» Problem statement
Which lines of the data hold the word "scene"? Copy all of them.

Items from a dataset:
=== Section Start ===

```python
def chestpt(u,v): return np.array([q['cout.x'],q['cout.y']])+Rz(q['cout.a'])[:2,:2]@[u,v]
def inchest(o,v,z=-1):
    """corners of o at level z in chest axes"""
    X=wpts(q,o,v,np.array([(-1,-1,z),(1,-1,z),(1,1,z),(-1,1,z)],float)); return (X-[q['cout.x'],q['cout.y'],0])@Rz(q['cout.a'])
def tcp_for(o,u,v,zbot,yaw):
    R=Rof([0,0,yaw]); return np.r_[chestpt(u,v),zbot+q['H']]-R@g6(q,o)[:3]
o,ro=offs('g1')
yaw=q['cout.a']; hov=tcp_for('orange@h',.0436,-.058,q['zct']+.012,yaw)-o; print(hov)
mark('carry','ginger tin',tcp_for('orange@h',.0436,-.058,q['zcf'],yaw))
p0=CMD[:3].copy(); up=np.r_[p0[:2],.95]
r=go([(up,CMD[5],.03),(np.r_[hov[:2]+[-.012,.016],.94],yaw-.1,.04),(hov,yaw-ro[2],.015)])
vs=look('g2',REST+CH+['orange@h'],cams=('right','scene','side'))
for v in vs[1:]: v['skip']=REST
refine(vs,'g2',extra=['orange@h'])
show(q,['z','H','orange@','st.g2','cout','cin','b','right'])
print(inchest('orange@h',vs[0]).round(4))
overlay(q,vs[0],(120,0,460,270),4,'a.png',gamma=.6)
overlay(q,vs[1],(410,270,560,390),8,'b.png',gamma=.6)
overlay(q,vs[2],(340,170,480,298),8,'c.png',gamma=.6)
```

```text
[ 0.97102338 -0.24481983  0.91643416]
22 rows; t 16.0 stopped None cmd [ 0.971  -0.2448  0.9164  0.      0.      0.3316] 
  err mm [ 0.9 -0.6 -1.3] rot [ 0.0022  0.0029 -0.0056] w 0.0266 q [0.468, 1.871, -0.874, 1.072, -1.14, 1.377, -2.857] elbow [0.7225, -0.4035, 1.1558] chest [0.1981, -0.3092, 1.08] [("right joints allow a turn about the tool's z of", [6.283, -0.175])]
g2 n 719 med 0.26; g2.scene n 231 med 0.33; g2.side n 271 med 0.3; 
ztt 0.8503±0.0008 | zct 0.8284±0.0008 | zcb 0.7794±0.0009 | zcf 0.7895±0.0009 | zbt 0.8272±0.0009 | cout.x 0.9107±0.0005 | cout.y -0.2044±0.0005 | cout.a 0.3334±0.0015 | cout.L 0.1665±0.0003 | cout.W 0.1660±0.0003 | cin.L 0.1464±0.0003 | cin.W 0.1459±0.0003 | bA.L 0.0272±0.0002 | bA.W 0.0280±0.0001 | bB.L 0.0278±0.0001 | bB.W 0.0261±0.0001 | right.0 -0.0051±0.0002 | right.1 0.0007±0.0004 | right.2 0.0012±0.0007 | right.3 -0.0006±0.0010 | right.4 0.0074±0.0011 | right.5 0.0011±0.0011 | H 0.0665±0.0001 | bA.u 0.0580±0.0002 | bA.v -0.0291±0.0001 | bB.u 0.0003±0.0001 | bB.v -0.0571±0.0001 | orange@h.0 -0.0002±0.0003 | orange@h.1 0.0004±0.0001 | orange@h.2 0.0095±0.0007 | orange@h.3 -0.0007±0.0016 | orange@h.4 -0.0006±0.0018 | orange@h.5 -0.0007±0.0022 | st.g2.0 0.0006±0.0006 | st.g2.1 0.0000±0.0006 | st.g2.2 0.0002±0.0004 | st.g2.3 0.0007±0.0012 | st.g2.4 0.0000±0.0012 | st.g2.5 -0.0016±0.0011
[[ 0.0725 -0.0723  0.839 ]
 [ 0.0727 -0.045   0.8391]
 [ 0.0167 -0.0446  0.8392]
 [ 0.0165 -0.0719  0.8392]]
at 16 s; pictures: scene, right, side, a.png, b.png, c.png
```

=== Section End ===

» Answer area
vs=look('g2',REST+CH+['orange@h'],cams=('right','scene','side'))
g2 n 719 med 0.26; g2.scene n 231 med 0.33; g2.side n 271 med 0.3; 
at 16 s; pictures: scene, right, side, a.png, b.png, c.png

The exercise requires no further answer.